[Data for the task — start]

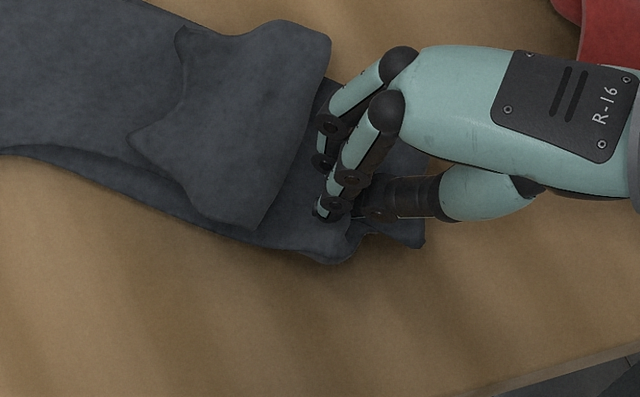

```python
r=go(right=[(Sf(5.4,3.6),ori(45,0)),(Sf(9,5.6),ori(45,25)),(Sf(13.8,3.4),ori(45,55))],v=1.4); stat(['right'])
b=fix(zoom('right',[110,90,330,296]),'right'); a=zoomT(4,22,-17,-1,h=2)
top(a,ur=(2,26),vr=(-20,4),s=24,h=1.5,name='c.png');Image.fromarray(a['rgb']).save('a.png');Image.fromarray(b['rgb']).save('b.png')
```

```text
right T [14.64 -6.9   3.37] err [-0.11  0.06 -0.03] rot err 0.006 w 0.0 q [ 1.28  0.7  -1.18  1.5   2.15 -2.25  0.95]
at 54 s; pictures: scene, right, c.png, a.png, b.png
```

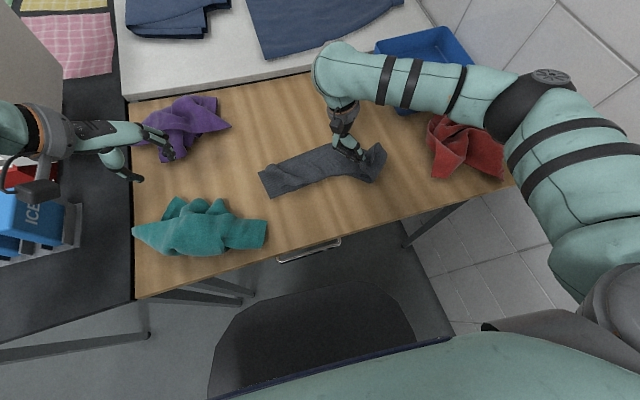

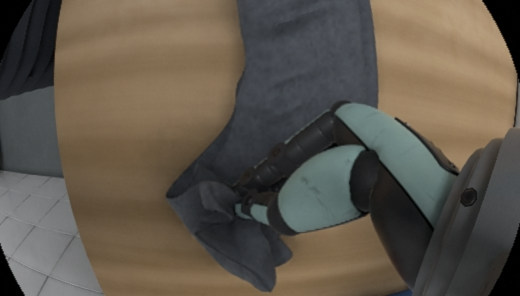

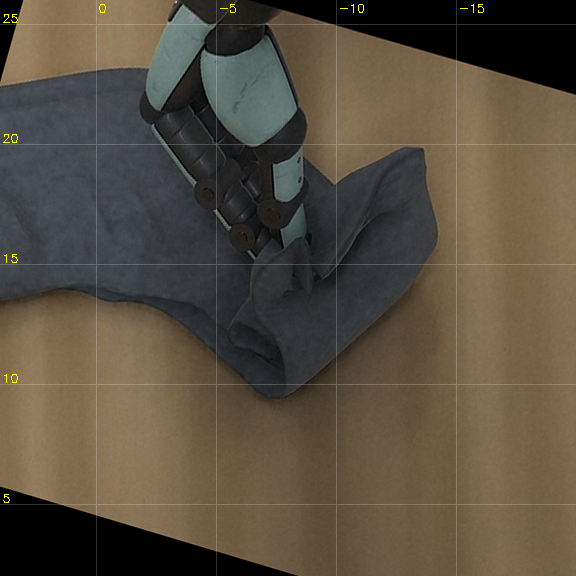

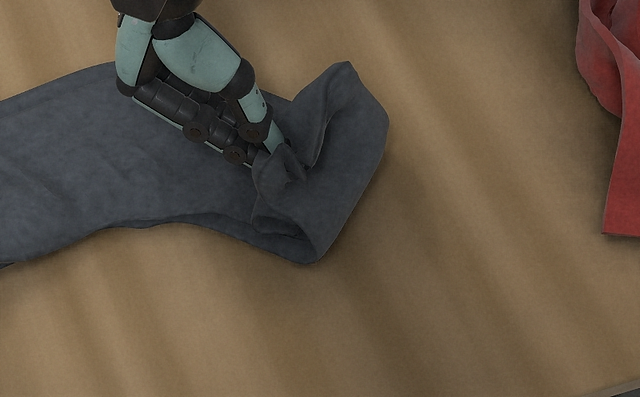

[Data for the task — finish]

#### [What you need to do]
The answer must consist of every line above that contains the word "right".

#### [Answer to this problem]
r=go(right=[(Sf(5.4,3.6),ori(45,0)),(Sf(9,5.6),ori(45,25)),(Sf(13.8,3.4),ori(45,55))],v=1.4); stat(['right'])
b=fix(zoom('right',[110,90,330,296]),'right'); a=zoomT(4,22,-17,-1,h=2)
right T [14.64 -6.9   3.37] err [-0.11  0.06 -0.03] rot err 0.006 w 0.0 q [ 1.28  0.7  -1.18  1.5   2.15 -2.25  0.95]
at 54 s; pictures: scene, right, c.png, a.png, b.png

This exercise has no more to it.